Fed Misdiagnoses Economy, Prescribes a Placebo: Caroline Baum
When a patient walks into a doctor’s office complaining of a chronic condition, the first thing the physician does is take a medical history.
When did the symptoms start? Describe them. Have they gotten better or worse? Have you consulted a doctor previously, and if so, what did he prescribe? What was the response?
When the economy is sick, a correct diagnosis is equally important in determining the course of treatment.
On the fiscal-policy side, the Obama administration and members of Congress can’t agree on whether the U.S. economy’s problem is too much debt or too much unemployment. At least they agree on the “too much” part.
Central bankers at the Federal Reserve examined the patient and came to a different conclusion about the economy’s malaise. At yesterday’s policy meeting, Fed officials determined that the problem is the rate structure: Specifically, long-term interest rates are too high. In order to bring them down, some verbal tinkering was in order.
The Fed said economic conditions “are likely to warrant exceptionally low levels for the federal funds rate at least through mid-2013.” This is the first time since the introduction of the “extended period” language in March 2009 that the Fed has assigned a specific time frame to it.
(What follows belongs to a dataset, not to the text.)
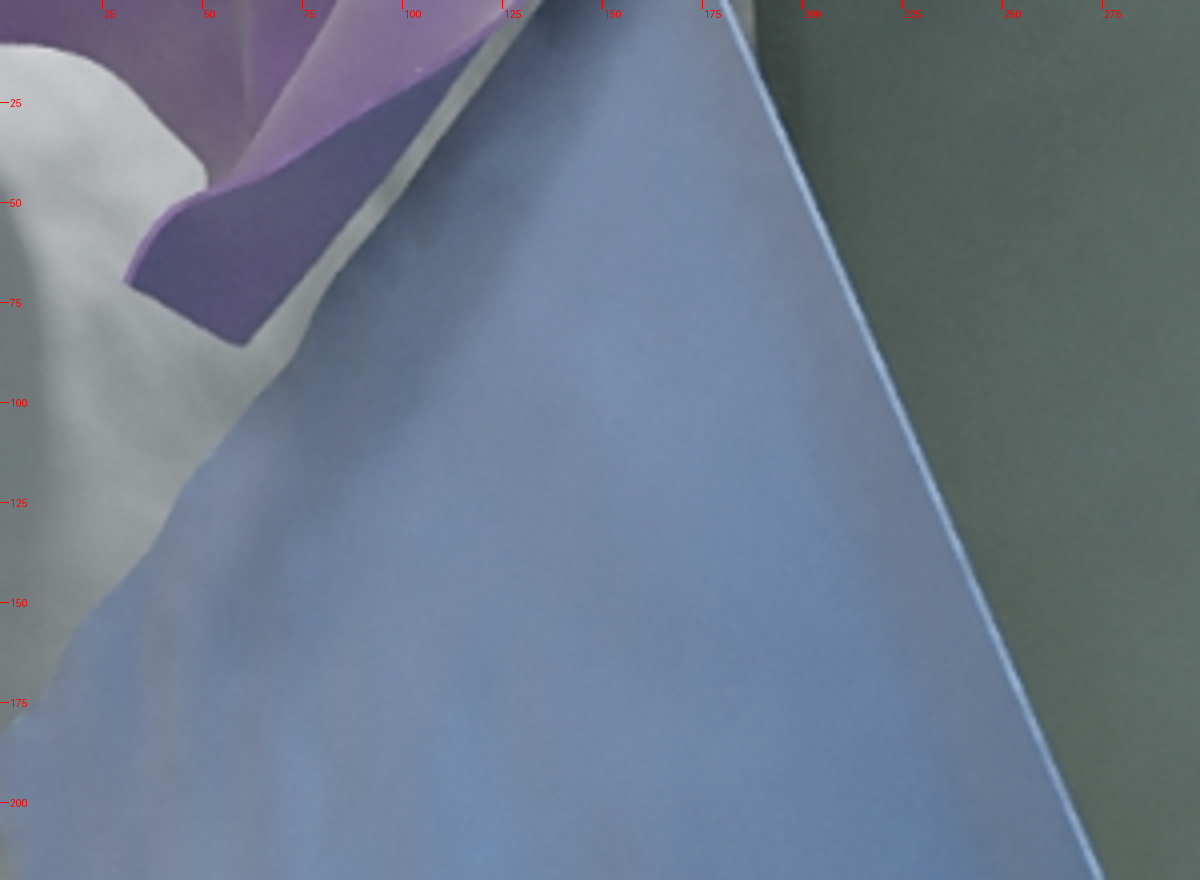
The truth is, the Fed doesn’t know how long it will need to keep the funds rate at its current setting of zero to 0.25 percent. In early 2010, the central bank was readying an exit strategy from a period of monetary accommodation. With each piece of old news, its growth forecasts have been revised down, and its unemployment forecasts up. This is why I call them “hindcasts.”
Actions Have Consequences
That’s not to say the Fed’s projections are worse than those of your average Wall Street economist or average Joe. It’s just that the central bank controls the monetary levers. Unlike the rest of us, it has the tools to convert its forecasts into reality.
At the same time, actions predicated on forecast mistakes have consequences. The Fed was still worried about deflation as late as 2003, leaving the funds rate at 1 percent for too long and inflating the housing bubble.
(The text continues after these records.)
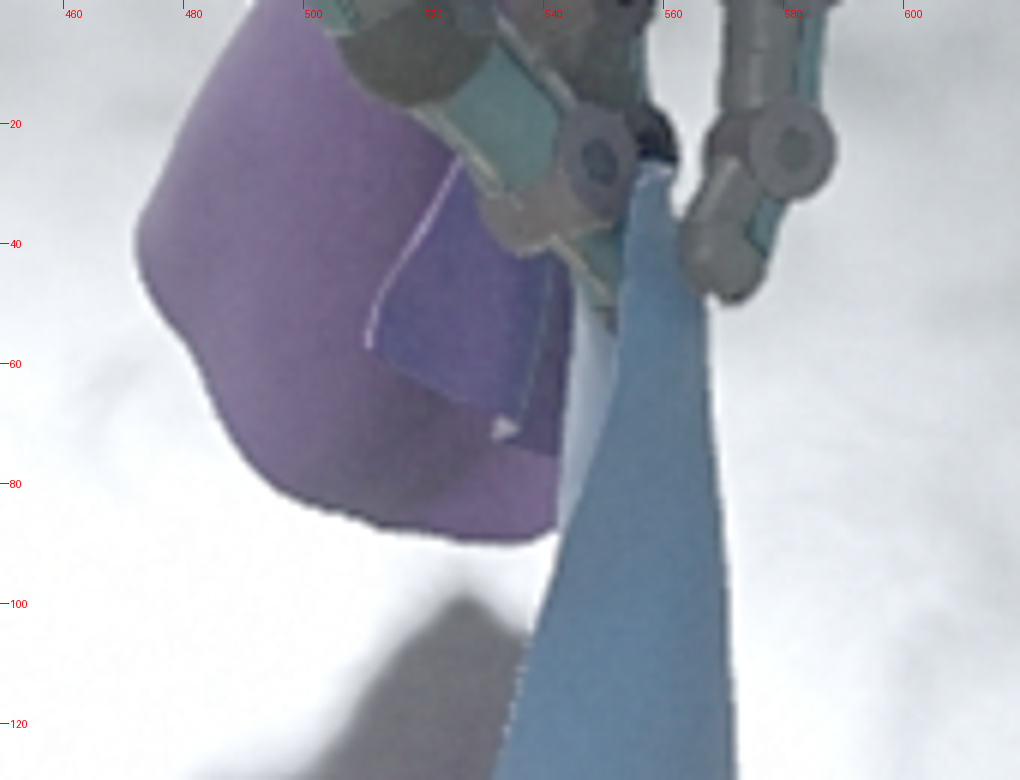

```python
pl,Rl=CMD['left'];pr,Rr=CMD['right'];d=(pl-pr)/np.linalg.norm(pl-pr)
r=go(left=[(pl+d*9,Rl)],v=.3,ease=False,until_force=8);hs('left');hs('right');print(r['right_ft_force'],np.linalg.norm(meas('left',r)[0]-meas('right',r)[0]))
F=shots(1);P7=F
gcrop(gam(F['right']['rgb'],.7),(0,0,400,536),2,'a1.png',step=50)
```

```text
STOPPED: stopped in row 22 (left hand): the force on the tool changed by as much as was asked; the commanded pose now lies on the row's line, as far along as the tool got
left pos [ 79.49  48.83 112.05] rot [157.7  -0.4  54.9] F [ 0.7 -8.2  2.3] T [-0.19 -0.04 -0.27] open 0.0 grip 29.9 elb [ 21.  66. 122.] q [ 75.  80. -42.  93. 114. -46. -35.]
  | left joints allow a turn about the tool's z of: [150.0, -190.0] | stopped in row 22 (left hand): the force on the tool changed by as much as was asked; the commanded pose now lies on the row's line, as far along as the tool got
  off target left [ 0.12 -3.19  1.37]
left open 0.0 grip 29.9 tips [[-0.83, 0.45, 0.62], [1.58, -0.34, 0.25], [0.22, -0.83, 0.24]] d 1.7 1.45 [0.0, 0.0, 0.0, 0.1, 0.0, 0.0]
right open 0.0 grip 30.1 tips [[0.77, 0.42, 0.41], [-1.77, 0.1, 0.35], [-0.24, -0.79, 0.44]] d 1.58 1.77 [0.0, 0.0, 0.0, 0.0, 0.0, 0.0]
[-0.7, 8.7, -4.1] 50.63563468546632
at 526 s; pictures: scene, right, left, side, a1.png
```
From the three options that Fed Chairman Ben S. Bernanke outlined previously should the economy need an additional transfusion -- additional long-term securities purchases, a reduction in the interest rate paid on excess reserves, and verbal gymnastics -- the Fed picked the third, which is also the silliest. And it’s right off the shelves of academia, where rational-expectations theory is an obsession.
Promises to Keep
Bernanke explained the goal of such a strategy in a speech at the Kansas City Fed’s annual Jackson Hole conference last year. Modifying the language in the statement “to communicate to investors that it anticipates keeping the target for the federal funds rate low for a longer period than is currently priced in markets” would “presumably lower longer-term rates,” he said.
When was the last time you heard a friend complain that high mortgage rates were standing in the way of a home purchase? Last week, the rate on 30-year fixed-rate mortgages was 4.4 percent. With Treasury yields diving after the Fed’s statement, that rate could approach 4 percent, where it was in November. The housing market was lifeless then, and there’s no reason to expect lower mortgage rates to ignite the residential real- estate market when an overhang of debt is the problem.
The Fed’s two-year promise of zero interest rates isn’t without consequences. What happens during the next inflation scare? If there is one thing the Fed fears more than actual inflation, it’s inflation expectations that break loose from their moorings.
Nor was access to, or the price of, credit an issue for small business. Ninety-two percent of the respondents in the National Federation of Independent Business’s July survey said their credit needs were being met or they weren’t interested in borrowing.
Idee Fixe
This is another fixation based on the flawed assumption that the cost of the information the public needs to make an informed decision about future inflation is nil.
Yes, people behave rationally (well, not always). But in many cases they lack the information that would lead to rational behavior. And there’s a cost of acquiring it. My completely unscientific street survey on inflation several years ago convinced me that Fed officials need to leave the ivory tower every so often to test the theories they use in their econometric models. (Those would be the models that have been predicting solid growth and falling unemployment. Oh, never mind.)
Different Disease
Some economists suspect that yesterday’s verbal gymnastics are a prelude to some form of renewed action on the part of the Fed. (See options one and two above.) Three members of the policy-making committee, all presidents of Federal Reserve banks, dissented from the Fed’s action, or wordplay as the case may be. They preferred to retain the extended-period-without-a- date language.
The last time there were three dissents was on Nov. 17, 1992, according to Ward McCarthy, chief financial economist at Jefferies & Co. That was during another period of low official interest rates (at the time, 3 percent was considered low), sub- par economic growth (at least before data revisions), modest yet accelerating job creation and record budget deficits ($290 billion in fiscal 1992).
Compared with the current metrics, the 1990s probably look like nirvana to the Fed. Back then, the drug of easy money was enough to restore the economy to health.
Today’s economy would appear to be drug-resistant. More likely, it’s suffering from a different and more lethal disease.